Un mot d'avance qui contient tout, qui enveloppe le siècle même.

La question du siècle, c'est le mariage espagnol, redouté d'Henri IV, accompli par sa femme, presque (p. 161) brisé par Richelieu. À l'intérieur, à l'extérieur, Richelieu sue à combattre l'Espagne et la maison d'Autriche. Mais, malgré lui, le mariage espagnol porte décidément son fruit. Une grossesse miraculeuse met dans le trône de France le sang de Charles-Quint, Dieudonné, ou Louis XIV, lequel ne combattra l'Espagne que pour prendre son rôle et la continuer par la ruine de la Hollande et de la France protestante.

C'est la victoire d'un mort sur un vivant, celle de l'Espagne sur la France; l'esprit espagnol, en un siècle, mène celle-ci à sa mutilation et à sa banqueroute de trois milliards.

Est-ce à dire que ce mort, ce blême et faible revenant, ait eu directement cette victoire sur les puissances de la vie? Non, l'Espagne n'aurait pas eu prise si la France elle-même ne s'était ouverte et livrée par l'admiration de cette vieille ruine, employant la vivacité d'un réveil de génie à relever l'Espagne dans l'opinion. Il y fallut Corneille, il y fallut le Cid et son succès national; événement énorme, d'une portée qui n'a jamais été sentie jusqu'ici.

Examinons. En 1635, à la rupture, lorsque l'ambassadeur d'Espagne, Mirabel, partit de Paris, où resta le foyer de l'intrigue espagnole? Aux Carmélites de la rue Saint-Jacques. «C'est alors, dit Laporte, valet de chambre de la reine, qu'elle renoua correspondance avec son frère Philippe IV.» Elle écrivait dans ce couvent.

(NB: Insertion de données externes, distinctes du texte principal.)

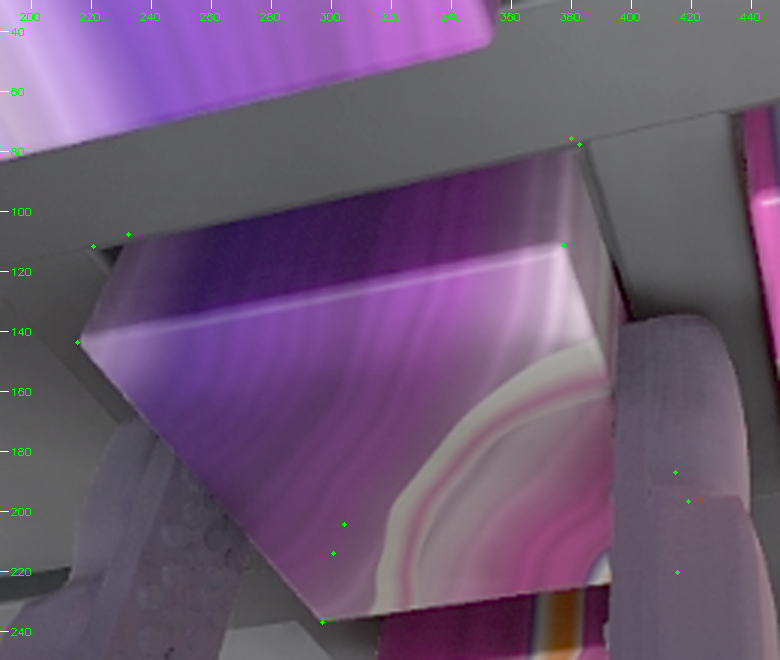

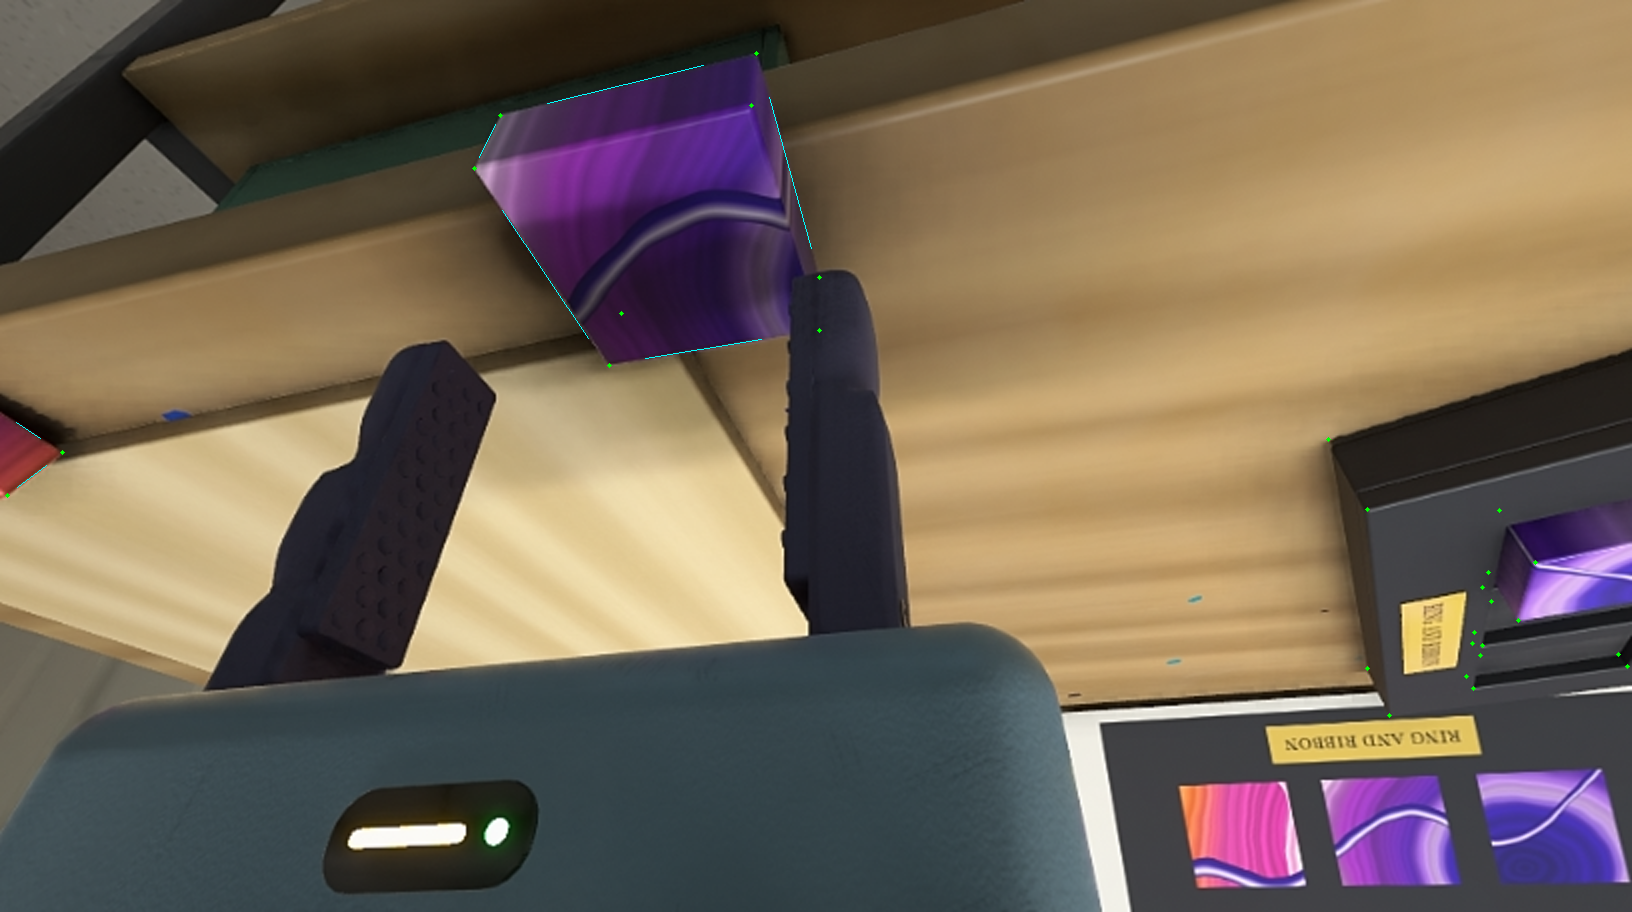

Cette colonie de Carmélites avait été, sous Henri IV, une vraie invasion espagnole. On a vu leur entrée triomphale à Paris sous les auspices des Guises. Elles (p. 162) établirent rue Saint-Jacques leur dévot ermitage, leur désert extatique, au lieu le plus peuplé et sur la grande route du Midi, la plus fréquentée de France. Ce fut un autre Escurial à un quart d'heure du Louvre.

Nous devons à M. Cousin de connaître les pieuses origines de ces solitaires[11]. Il est heureux. Au revers du critique qui croyait dénicher des saints, il a trouvé, rétabli dans leur niche, je ne sais combien de saintes, acceptant de confiance ce que les religieuses elles-mêmes (p. 163) ont écrit de leur propre sainteté, leur donnant la publicité de ses livres charmants, écrits sur les femmes et pour elles.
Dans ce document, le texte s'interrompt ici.